Some legacy projects may be required to stay on 2.0 while still being able to reference a library that uses 3.5 sugar. There's nothing wrong with that: the 2.0 project doesn't care what the sugar looks like, because the IL code compiled from the 3.5 project executes on the v2.0.50727 runtime—same as the 2.0 project.

Luckily, you can force VS 2010 to allow forward-version referencing (up to 3.5) by editing each project file. Just add a specificversion element to each ProjectReference as needed:
<projectreference include="..\Foo\Common\Common.csproj">
    <project>{3A15B7A1-4FDA-21B0-877F-6F5D21B3C47F}</project>
    <name>Common</name>
    <specificversion>true</specificversion>
</projectreference>

However, in a large solution with many projects referencing each other, this could have a cascading effect, and editing the project files would be very cumbersome. So I wrote the PowerShell script below. Drop it in the top level of your solution, and the script searches recursively for .csproj files and updates the ProjectReference elements matching the partial GUIDs (which you must specify by editing the relevant line of the script).

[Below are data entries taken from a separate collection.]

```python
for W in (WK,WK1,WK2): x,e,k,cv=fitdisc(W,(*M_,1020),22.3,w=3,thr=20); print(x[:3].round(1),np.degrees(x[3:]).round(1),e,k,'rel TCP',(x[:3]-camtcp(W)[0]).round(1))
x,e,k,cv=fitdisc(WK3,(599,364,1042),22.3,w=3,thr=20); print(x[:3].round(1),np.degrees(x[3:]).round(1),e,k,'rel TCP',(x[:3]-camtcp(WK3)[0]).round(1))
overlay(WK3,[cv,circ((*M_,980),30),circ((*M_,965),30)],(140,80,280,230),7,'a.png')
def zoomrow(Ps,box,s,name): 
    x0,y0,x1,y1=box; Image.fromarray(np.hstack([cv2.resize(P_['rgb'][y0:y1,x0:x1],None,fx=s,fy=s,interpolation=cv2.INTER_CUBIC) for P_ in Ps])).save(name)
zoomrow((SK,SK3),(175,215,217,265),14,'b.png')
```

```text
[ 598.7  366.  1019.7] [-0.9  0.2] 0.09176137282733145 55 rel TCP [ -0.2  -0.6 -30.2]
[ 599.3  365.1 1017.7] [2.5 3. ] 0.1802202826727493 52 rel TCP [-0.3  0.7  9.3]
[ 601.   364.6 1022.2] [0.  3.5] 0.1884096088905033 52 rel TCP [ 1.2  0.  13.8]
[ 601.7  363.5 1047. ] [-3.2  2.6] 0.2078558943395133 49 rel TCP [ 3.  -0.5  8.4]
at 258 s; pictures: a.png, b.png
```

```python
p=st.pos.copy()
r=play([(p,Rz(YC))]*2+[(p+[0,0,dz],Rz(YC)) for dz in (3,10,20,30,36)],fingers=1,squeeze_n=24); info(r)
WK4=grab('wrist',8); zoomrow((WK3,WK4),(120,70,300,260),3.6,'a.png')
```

Note: Close Visual Studio before running this script, since it modifies project files.
update_csproj.ps1:
dir -recurse -filter *.csproj | foreach { 
    $xml = New-Object XML

    $xml.Load($_.FullName)

    # we want the ItemGroup that contains the references
    $itemgroup = $xml.Project.ItemGroup | where { $_.ProjectReference }
    # Partial project GUIDs to search for... (edit as needed for your projects)
    $projrefs = $itemgroup.ProjectReference `
        | where { !$_.SpecificVersion `
            -and ( $_.Project -like "*CF2185B1*" `
                -or $_.Project -like "*FOO185B2*" `
                -or $_.Project -like "*BAR185B3*" `
                -or $_.Project -like "*BAZ185B4*") `
        }
    
    if ($projrefs) {
        Write-Host $_.FullName
        
        foreach($ref in $projrefs) {
            if($ref) {
                # <specificversion>true</specificversion>
                $el = $xml.CreateElement("SpecificVersion", $xml.Project.xmlns)   
                $el.InnerText = "true" 
                $ref.AppendChild($el) | out-null
                Write-Host "    updated: " $ref.Name
            }
        }

        $xml.Save($_.FullName) 
    }
}

Write-Host "Press any key to continue ..."
$host.UI.RawUI.ReadKey("NoEcho,IncludeKeyDown")

The script output will look like this:

2 comments:

  1. No need for a script. Specific Version is an editable field in the VS 2010 properties window for the reference.

    ReplyDelete
  2. Hmmm. You're right--no need to edit the .csproj XML by hand, at least. For a solution with 10+ projects, each with multiple references, the script could still be handy.